I loved my market, but the thing I loved most about it was Fat Tuesday. Why?
Pączki are traditional Polish doughnuts. Pączki is the plural form of the word pączek in Polish, but many English speakers use paczki as singular and paczkis as plural.A pączek is a deep-fried piece of dough shaped into a flattened sphere and filled with plums or other sweet filling. A traditional filling is marmalade made from fried rose buds. Fresh paczki are usually covered with powdered sugar, icing or bits of fried orange zest. Pączki have been known in Poland at least since the Middle Ages. Jędrzej Kitowicz has described that during the reign of the August III under influence of French cooks who came to Poland at that time, pączki dough baked in Poland has been improved, so that pączki became lighter, spongier, and more resilient.

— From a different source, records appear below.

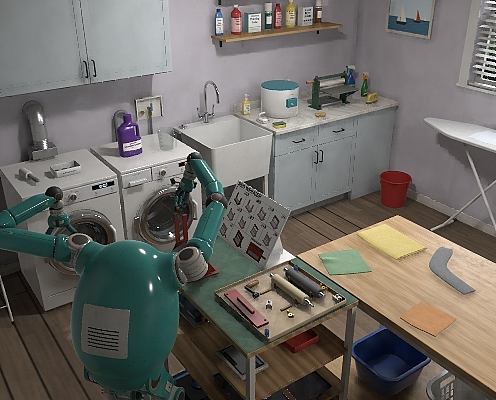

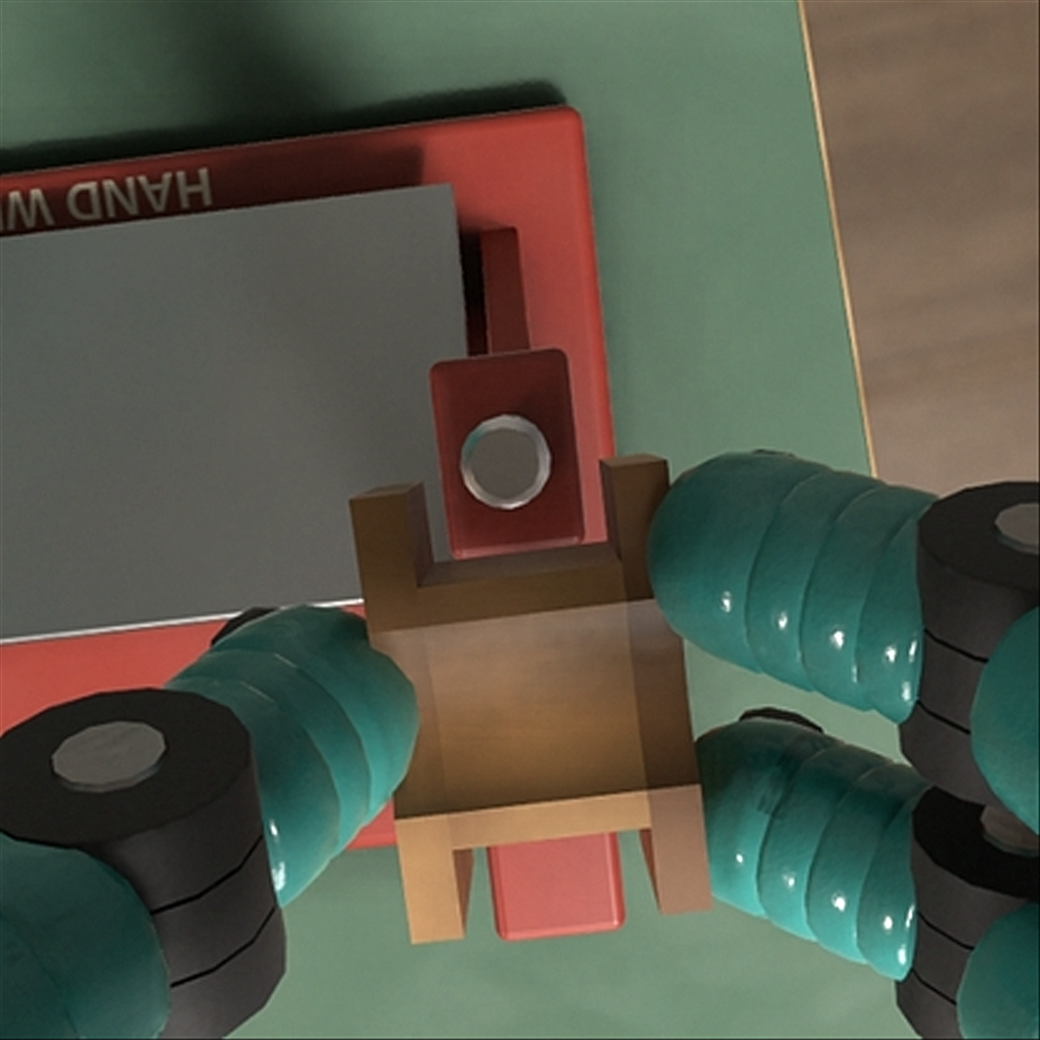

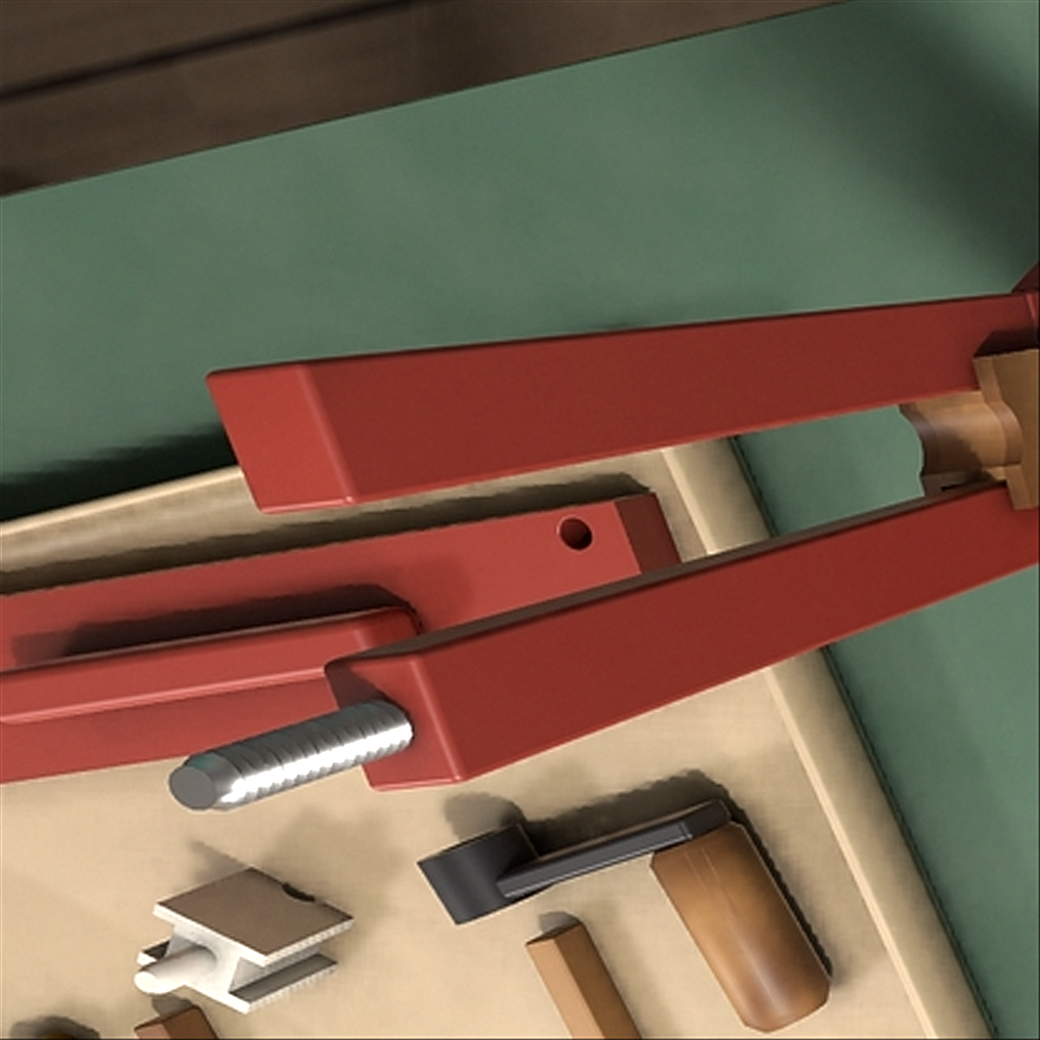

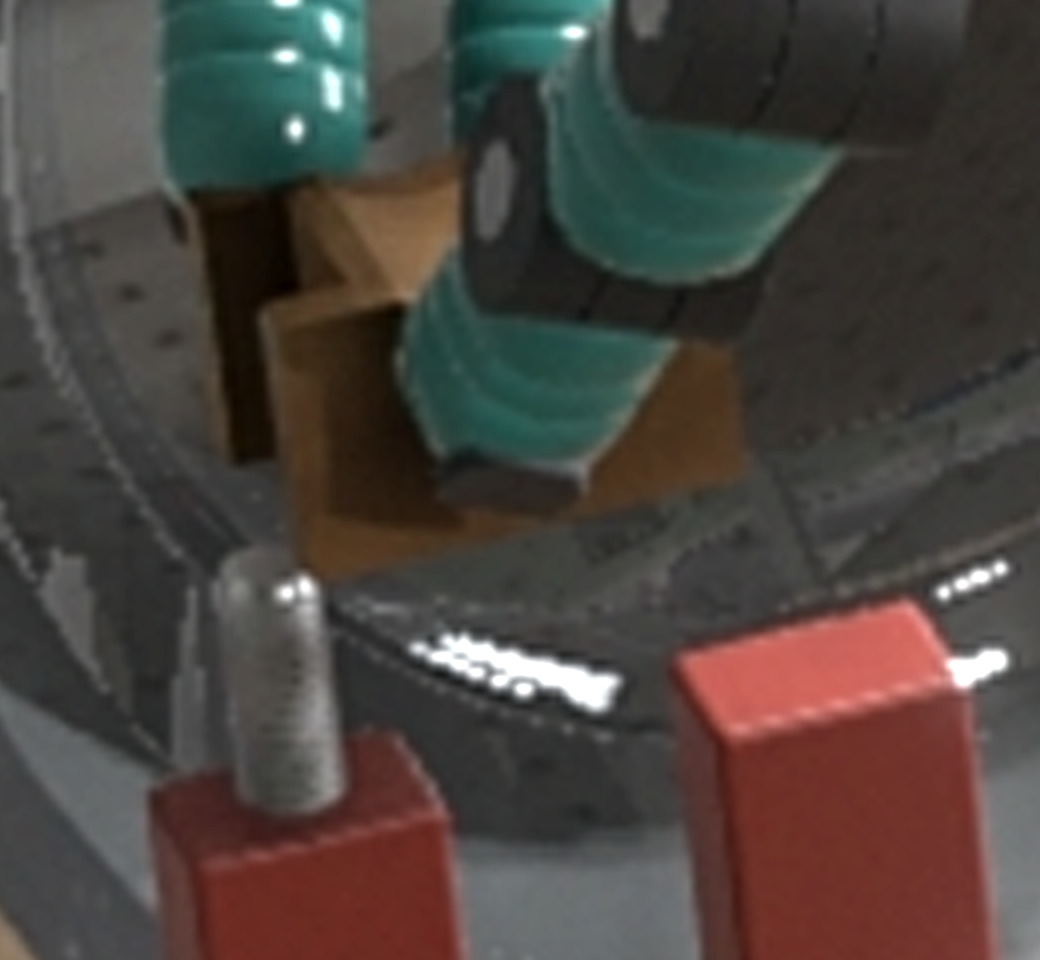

If you're not Polish, and didn't grow up in the Midwest or another Polish enclave, then you've probably never tasted the sheer goodness that is paczki (POONCH-key!). Seriously, it's the most amazingly succulent item a human being can place into her mouth. Like most Fat Tuesday traditions (though it's actually a Shrove Thursday tradition somewhat corrupted in America) it celebrates the fasting of Lent by using up all the sugar, lard, and butter in the house. Inject some jelly doughnut filling (plums are traditional, but my market only made a few boxes of that variety; my favorite was raspberry) and you have a giant, 1000+ calorie meal that puts anything Krispy to shame.

LOOK AT THAT GOODNESS!!!
Anyway, they come five to a box, and you're strongly advised not to eat any more than two in a single day, though I know some hardcore guys from Chicago who can put down a whole box in one sitting. I'm hoping paczki make their way to the professional eating circuit soon, because it would immediately end the careers of the Joey Chestnuts and Eater X-es of the world.
There's only one place I know of in the area that has them, and it's down in St. Petersburg. I have far too much to attend to today to get down there, but if you read this, and live in St. Pete, head by Ruta Polish Bakery on Central Ave. They might not have any for sale -- it's one of those "put your orders in six months in advance" products -- but if they do, you will thank me later. Your scale or diet or significant other will not. But you, my friend, oh my goodness. You will.
Oh, and there's something political going on today.

What I will miss most about Cleveland are the ethnic treats like Pączki. This is my first Pączki-less Mardi Gras in at least five years.